Chinese elderly can sue their children for lack of visits

This picture taken on September 4, 2012 shows Wu Rui talking with her mother during an interview at her home in Beijing. When Wu Rui's 12-year-old daughter died she lost not just the only child she would ever have but also her source of security and support in old age.
This picture taken on September 4, 2012 shows Wu Rui talking with her mother during an interview at her home in Beijing.
(
AFP/AFP/Getty Images
)
Listen 22:37
Chinese elderly can sue their children for lack of visits
What would you do if you were required by law to visit your parents?

As the holidays wind down in America, some family members may find themselves relieved to escape the presence of their parents. Here in the United States, and other Western countries, we are free to engage with our parents as much or as little as we want. However, a recently amended law in China does not grant its citizens such leeway.

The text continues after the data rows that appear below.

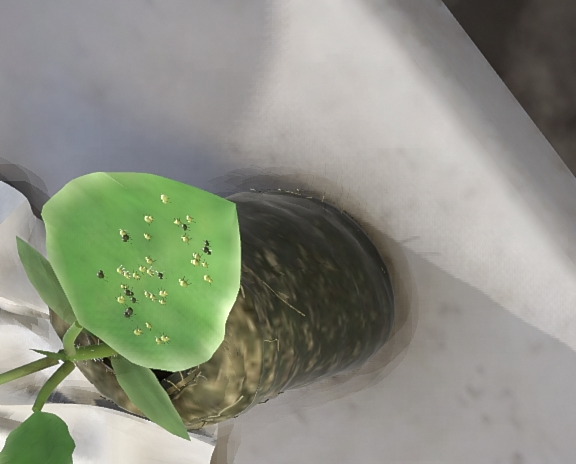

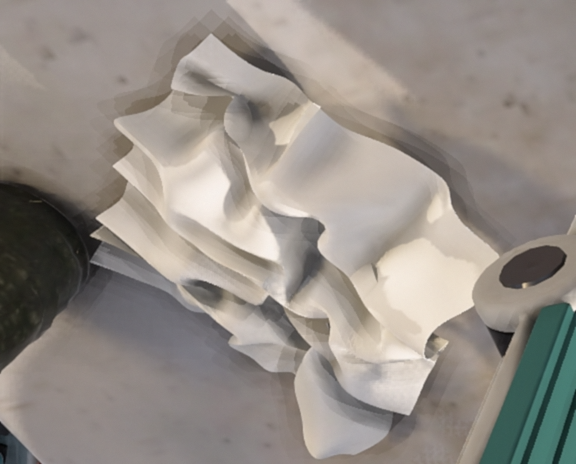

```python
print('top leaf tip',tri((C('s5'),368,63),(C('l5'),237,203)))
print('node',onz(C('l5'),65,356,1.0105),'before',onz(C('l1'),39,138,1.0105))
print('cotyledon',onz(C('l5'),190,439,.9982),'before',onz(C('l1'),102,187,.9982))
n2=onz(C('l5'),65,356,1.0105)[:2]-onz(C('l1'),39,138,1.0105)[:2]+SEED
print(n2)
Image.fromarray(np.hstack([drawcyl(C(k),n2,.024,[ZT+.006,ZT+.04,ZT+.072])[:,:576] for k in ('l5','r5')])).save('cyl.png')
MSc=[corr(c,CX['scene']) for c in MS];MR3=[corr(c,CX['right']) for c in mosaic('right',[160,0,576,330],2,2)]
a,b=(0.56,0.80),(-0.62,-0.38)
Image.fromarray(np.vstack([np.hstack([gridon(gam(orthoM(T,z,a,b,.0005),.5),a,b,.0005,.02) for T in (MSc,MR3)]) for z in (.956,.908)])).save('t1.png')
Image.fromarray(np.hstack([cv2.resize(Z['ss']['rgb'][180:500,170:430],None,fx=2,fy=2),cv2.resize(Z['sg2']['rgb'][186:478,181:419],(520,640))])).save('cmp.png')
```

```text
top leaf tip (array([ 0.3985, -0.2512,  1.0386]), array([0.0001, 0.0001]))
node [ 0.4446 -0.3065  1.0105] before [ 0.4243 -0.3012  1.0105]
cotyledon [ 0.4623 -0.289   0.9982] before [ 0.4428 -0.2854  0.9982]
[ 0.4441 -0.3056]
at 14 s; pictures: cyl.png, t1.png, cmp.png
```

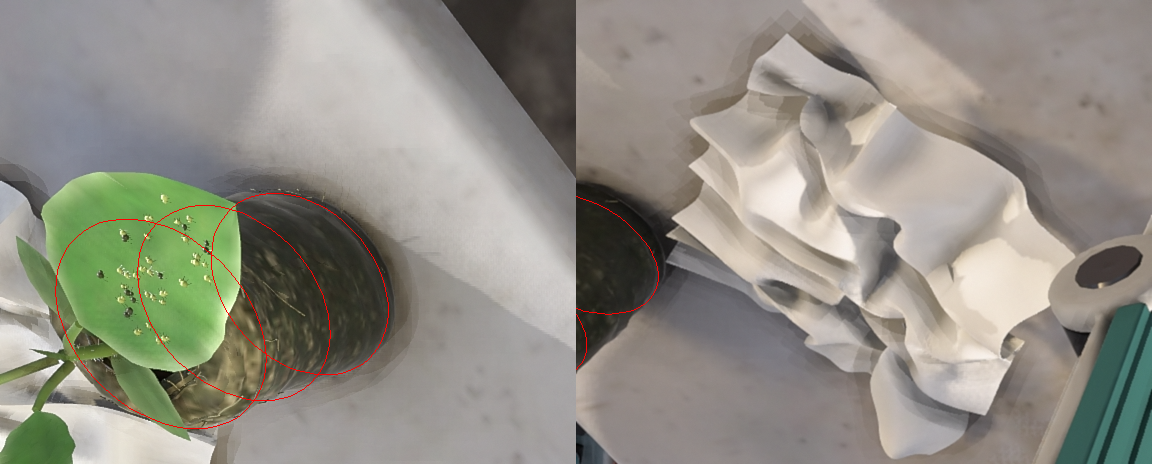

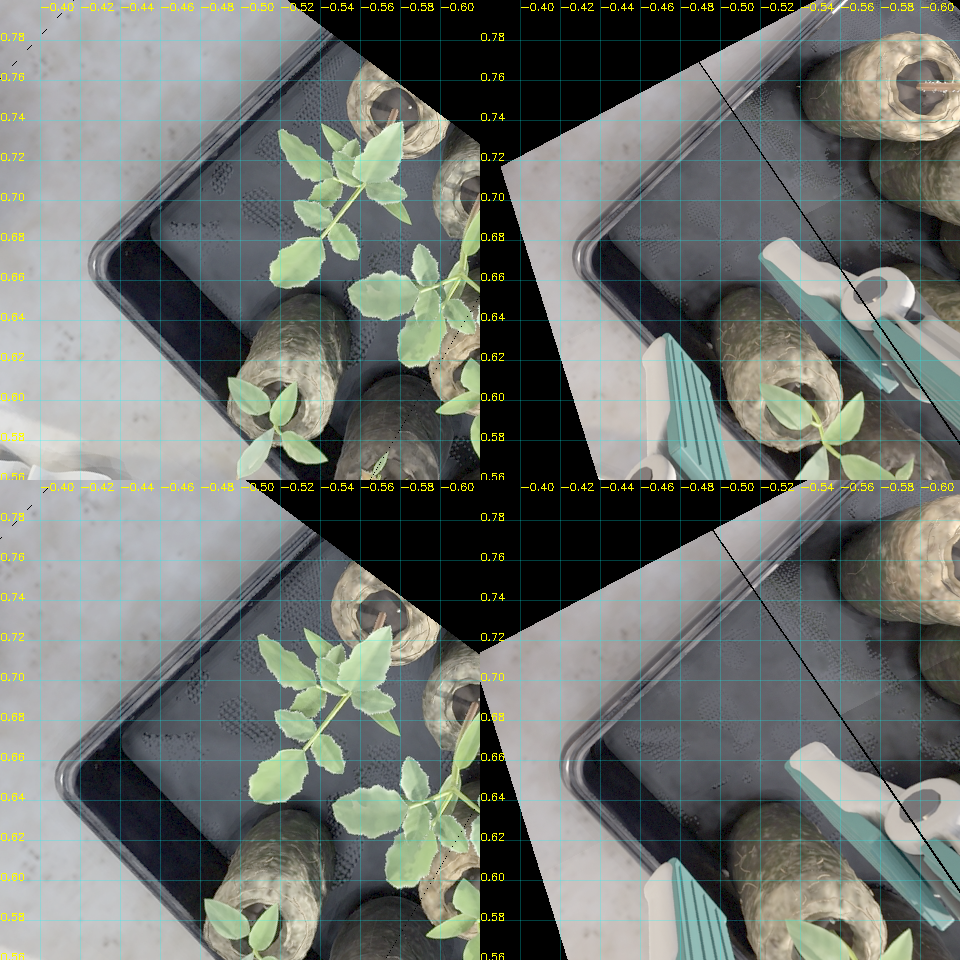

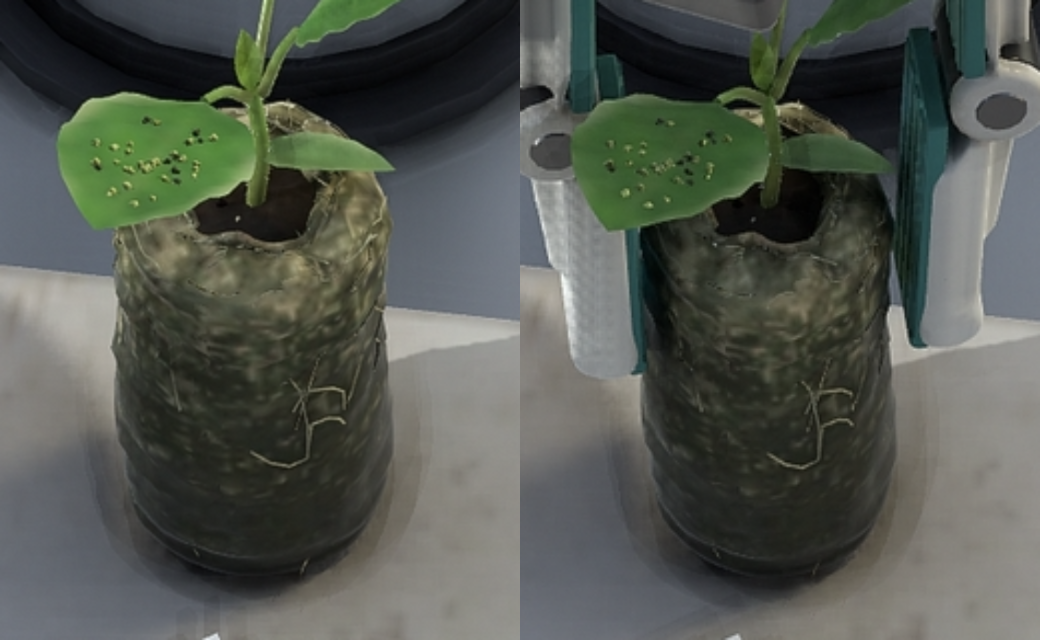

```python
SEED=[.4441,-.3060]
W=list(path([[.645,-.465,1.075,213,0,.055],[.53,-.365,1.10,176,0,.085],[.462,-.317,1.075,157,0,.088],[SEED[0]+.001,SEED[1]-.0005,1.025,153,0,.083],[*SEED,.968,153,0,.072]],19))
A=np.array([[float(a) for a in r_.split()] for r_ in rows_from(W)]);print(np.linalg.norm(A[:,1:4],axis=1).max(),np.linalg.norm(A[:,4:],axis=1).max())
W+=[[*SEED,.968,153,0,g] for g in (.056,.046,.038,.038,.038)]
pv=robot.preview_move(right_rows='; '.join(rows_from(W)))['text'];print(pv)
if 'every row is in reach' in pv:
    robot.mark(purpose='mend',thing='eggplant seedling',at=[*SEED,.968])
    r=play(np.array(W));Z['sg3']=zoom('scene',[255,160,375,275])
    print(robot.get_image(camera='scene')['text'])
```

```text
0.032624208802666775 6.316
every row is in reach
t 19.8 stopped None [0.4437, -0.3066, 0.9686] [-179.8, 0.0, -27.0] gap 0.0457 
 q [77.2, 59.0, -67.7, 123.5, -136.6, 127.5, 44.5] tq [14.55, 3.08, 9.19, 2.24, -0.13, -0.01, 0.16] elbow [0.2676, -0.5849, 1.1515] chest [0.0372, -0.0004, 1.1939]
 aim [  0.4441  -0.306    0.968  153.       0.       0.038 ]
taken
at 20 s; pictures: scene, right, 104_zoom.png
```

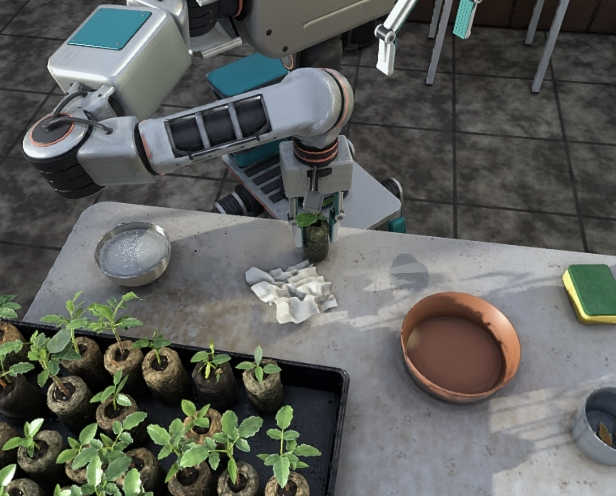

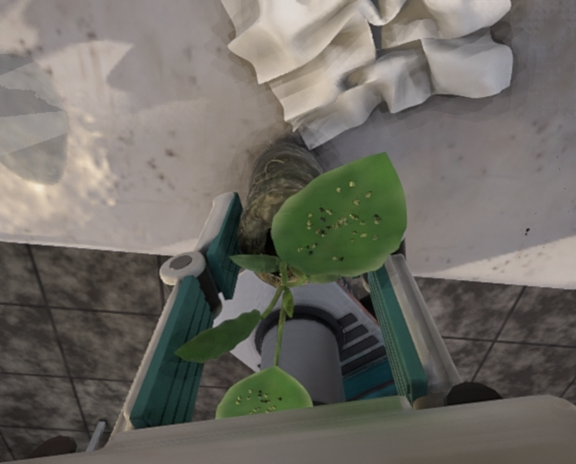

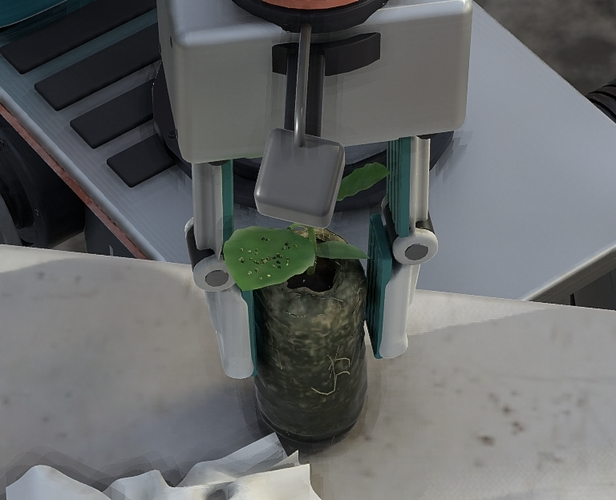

Elderly Chinese parents are now legally allowed to sue their own children if they don’t come to visit them. This is another obstacle in the country’s challenge to care for its elderly, as economic reforms have splintered the traditional family unit. There is a severe lack of alternatives such as retirement homes or care facilities, and thus some parents become neglected, abused or even exploited in their old age. Across the board, it appears as if Chinese citizens have become suspicious of its elderly sect. There have been a string of incidents over the past few years in which elderly people have fallen and injured themselves, and then went on to blame and sue the good Samaritans which stopped to help them.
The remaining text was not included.